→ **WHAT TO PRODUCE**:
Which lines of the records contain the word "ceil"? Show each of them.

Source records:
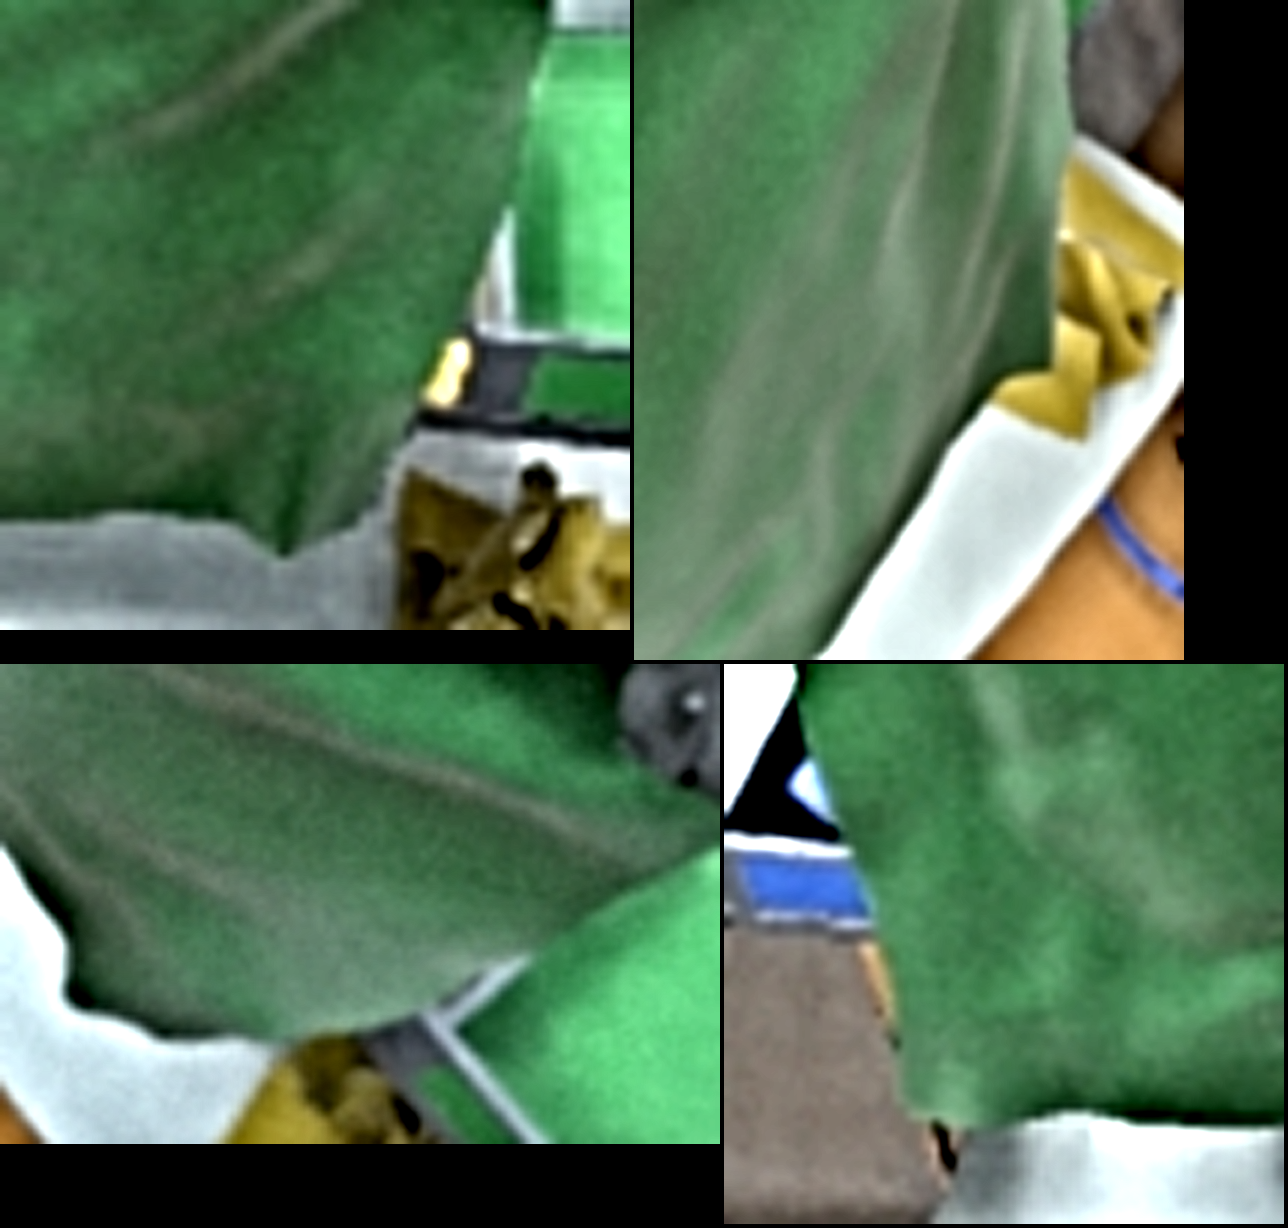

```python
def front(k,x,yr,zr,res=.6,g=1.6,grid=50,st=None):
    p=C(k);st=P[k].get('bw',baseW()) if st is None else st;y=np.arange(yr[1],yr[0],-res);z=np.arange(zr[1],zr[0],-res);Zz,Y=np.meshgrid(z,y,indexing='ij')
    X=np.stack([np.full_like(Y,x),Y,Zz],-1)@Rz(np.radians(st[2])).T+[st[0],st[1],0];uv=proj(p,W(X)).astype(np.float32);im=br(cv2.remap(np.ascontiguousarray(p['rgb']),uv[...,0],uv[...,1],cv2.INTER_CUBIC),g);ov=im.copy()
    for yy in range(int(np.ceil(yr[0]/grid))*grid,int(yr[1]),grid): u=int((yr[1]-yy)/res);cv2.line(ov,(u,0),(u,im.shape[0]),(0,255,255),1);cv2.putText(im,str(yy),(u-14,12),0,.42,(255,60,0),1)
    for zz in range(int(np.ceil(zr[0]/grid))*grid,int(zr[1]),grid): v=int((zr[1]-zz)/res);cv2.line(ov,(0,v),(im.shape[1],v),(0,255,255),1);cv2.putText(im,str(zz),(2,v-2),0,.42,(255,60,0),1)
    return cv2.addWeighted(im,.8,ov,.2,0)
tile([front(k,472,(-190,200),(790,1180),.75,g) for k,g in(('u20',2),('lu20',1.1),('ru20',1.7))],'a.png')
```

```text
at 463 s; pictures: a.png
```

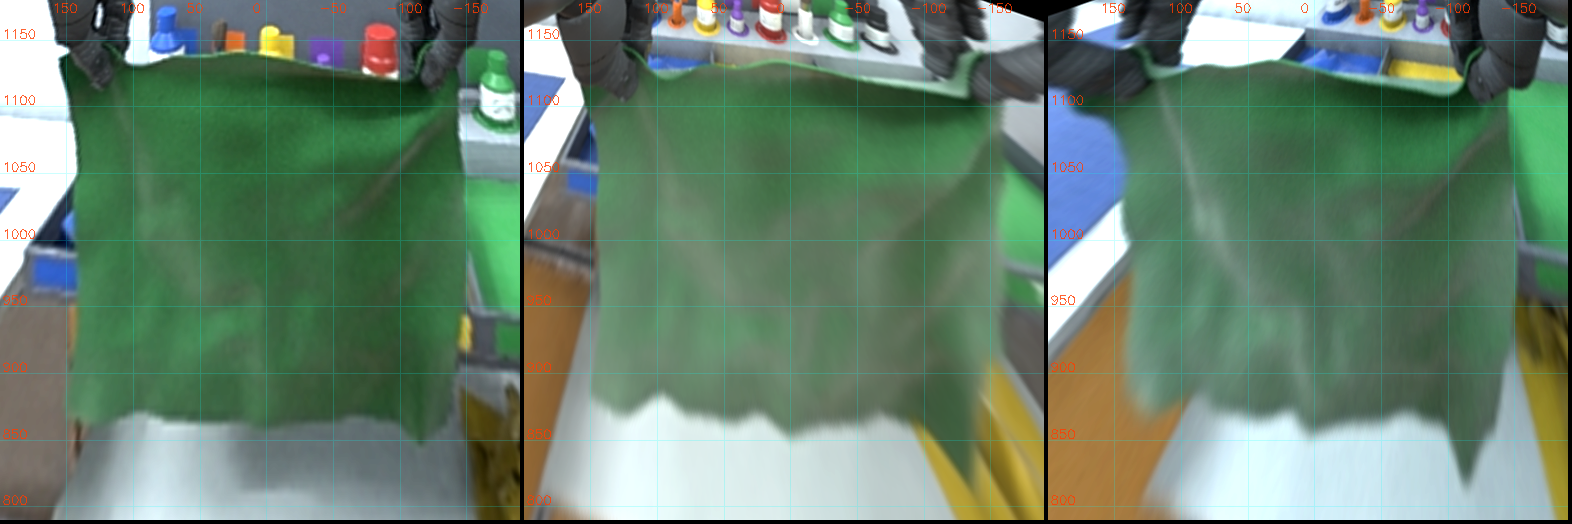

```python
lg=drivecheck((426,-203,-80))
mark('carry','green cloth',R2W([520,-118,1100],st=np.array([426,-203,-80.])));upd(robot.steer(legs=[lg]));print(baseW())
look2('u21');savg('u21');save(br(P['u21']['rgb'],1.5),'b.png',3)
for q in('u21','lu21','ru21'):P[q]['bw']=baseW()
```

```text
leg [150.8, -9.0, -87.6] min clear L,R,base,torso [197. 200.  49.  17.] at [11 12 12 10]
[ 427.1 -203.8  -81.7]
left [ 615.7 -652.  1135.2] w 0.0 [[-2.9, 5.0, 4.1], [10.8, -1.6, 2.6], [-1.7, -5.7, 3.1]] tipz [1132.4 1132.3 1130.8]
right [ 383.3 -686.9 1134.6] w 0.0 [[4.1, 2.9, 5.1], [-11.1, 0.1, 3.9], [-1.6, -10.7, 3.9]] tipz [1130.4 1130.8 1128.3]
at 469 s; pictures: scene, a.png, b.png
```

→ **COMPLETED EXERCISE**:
    for yy in range(int(np.ceil(yr[0]/grid))*grid,int(yr[1]),grid): u=int((yr[1]-yy)/res);cv2.line(ov,(u,0),(u,im.shape[0]),(0,255,255),1);cv2.putText(im,str(yy),(u-14,12),0,.42,(255,60,0),1)
    for zz in range(int(np.ceil(zr[0]/grid))*grid,int(zr[1]),grid): v=int((zr[1]-zz)/res);cv2.line(ov,(0,v),(im.shape[1],v),(0,255,255),1);cv2.putText(im,str(zz),(2,v-2),0,.42,(255,60,0),1)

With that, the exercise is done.